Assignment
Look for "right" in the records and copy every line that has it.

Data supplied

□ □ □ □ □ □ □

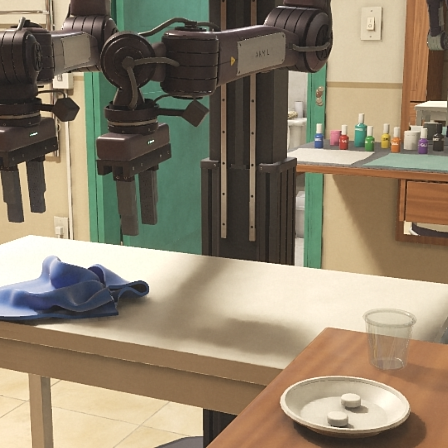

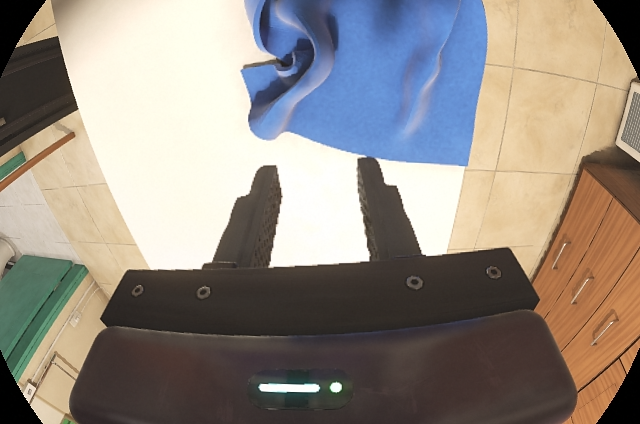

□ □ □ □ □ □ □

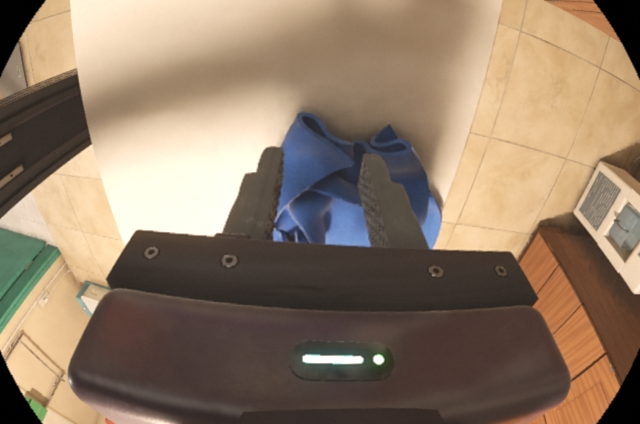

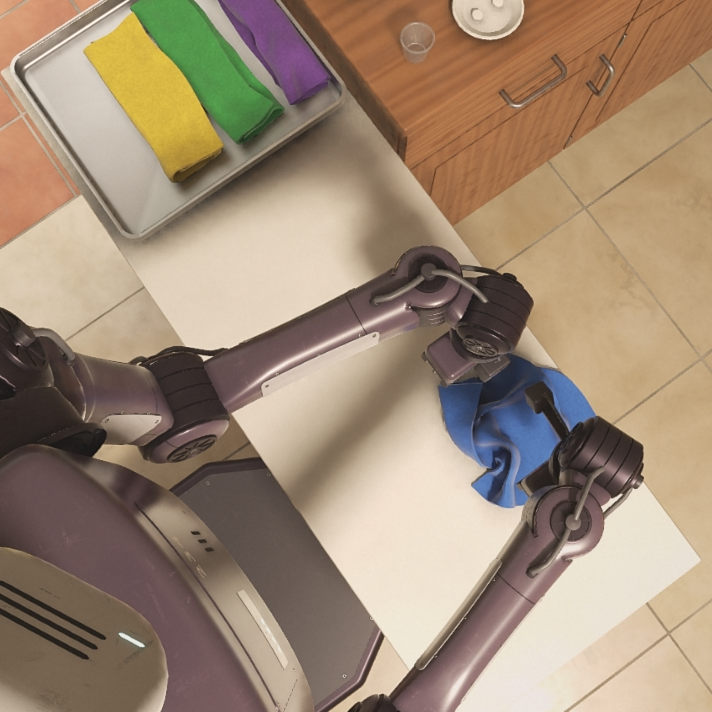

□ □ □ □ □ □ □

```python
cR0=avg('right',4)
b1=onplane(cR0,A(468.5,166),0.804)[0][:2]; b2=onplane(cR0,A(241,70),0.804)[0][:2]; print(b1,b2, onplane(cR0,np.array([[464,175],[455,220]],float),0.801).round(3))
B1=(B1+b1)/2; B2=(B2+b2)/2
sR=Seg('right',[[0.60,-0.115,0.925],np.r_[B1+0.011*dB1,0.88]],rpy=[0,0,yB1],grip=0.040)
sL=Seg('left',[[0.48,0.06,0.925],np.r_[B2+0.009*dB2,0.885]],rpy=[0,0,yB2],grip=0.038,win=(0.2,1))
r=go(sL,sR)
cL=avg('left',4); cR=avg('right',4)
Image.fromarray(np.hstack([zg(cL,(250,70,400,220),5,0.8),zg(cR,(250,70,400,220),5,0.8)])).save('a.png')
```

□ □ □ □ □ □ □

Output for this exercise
cR0=avg('right',4)
sR=Seg('right',[[0.60,-0.115,0.925],np.r_[B1+0.011*dB1,0.88]],rpy=[0,0,yB1],grip=0.040)
cL=avg('left',4); cR=avg('right',4)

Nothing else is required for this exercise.